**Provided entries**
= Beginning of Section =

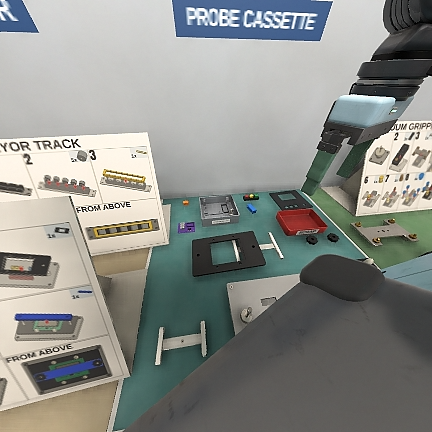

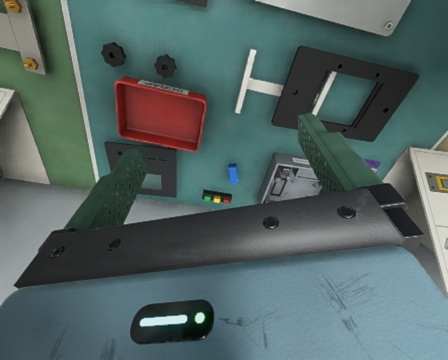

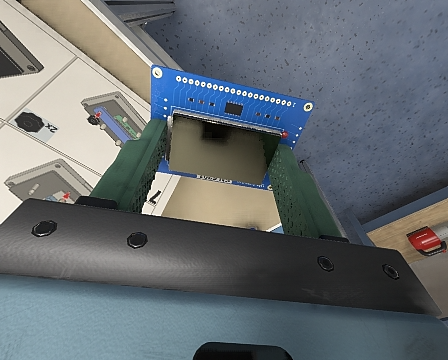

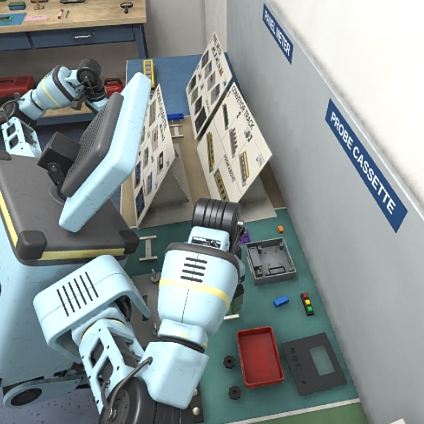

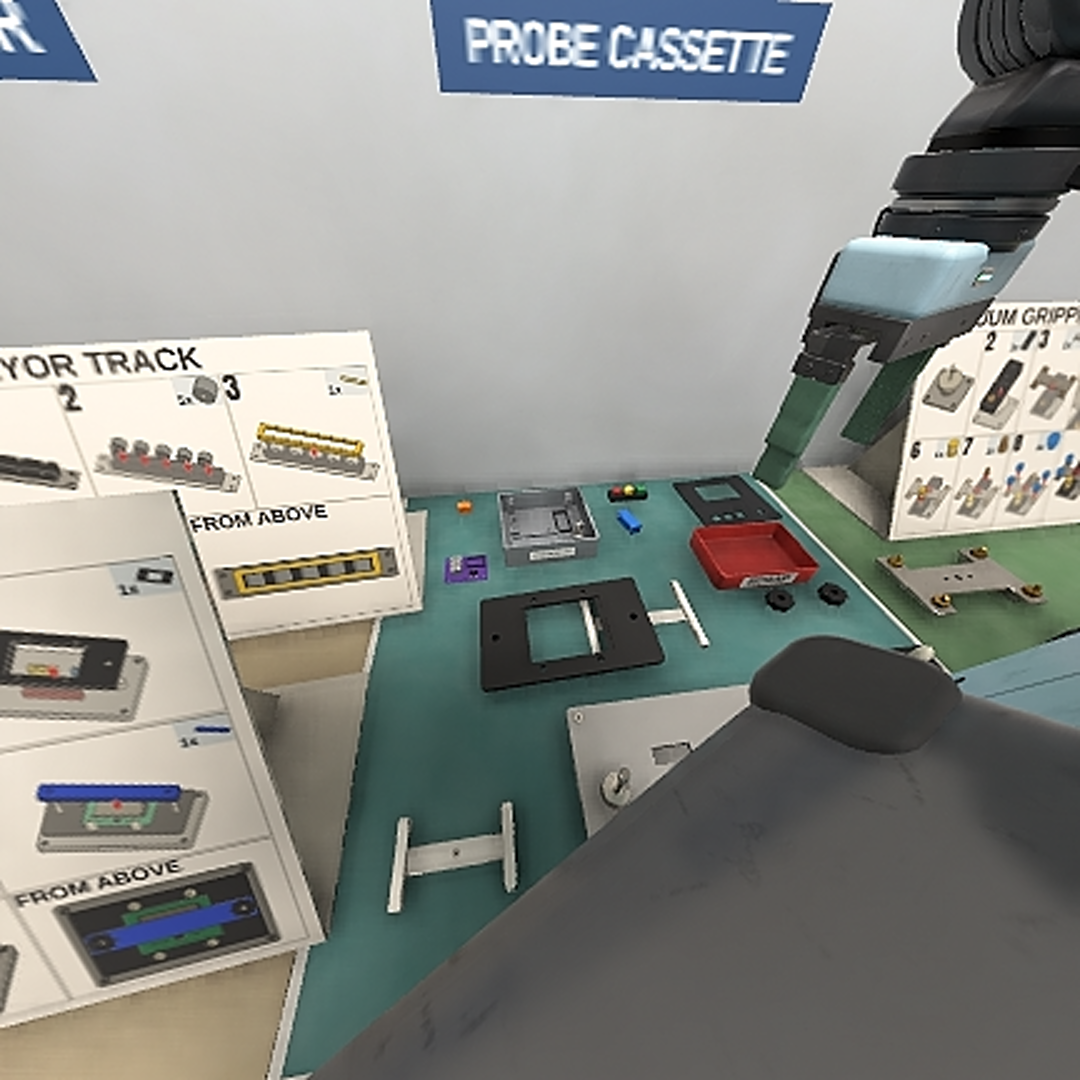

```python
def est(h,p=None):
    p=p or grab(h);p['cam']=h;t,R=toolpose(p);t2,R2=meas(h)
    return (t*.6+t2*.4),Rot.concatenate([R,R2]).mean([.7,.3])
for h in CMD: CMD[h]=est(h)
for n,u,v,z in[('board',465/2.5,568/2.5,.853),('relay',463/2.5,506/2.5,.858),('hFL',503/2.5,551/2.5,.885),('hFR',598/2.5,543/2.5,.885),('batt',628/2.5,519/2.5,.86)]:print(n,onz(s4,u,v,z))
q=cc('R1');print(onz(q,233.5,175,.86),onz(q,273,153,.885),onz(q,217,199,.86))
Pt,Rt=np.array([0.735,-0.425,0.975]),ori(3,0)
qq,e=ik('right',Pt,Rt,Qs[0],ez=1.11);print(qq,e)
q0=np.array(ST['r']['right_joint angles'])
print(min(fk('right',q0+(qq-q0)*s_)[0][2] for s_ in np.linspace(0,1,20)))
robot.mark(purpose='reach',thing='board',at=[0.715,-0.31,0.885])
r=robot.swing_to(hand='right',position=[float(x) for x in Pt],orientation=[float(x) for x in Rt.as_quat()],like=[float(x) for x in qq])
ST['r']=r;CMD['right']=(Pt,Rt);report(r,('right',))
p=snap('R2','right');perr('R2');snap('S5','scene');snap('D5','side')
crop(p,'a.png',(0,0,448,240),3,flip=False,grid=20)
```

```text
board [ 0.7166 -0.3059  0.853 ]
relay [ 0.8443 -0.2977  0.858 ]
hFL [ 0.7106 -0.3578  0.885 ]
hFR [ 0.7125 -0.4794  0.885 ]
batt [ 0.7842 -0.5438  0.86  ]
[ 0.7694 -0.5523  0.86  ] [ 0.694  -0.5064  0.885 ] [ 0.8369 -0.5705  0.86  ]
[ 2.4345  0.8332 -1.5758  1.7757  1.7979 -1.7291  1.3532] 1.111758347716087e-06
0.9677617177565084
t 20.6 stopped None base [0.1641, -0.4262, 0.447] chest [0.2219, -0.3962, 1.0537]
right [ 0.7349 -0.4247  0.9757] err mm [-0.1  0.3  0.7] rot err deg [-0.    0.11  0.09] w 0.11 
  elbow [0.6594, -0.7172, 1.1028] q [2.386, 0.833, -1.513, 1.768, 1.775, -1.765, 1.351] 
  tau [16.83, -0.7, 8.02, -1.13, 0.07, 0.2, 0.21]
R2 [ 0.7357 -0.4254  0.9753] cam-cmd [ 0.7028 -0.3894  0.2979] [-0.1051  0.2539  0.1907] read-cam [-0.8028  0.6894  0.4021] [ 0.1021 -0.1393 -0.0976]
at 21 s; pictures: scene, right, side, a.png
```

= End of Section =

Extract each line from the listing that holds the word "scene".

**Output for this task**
p=snap('R2','right');perr('R2');snap('S5','scene');snap('D5','side')
at 21 s; pictures: scene, right, side, a.png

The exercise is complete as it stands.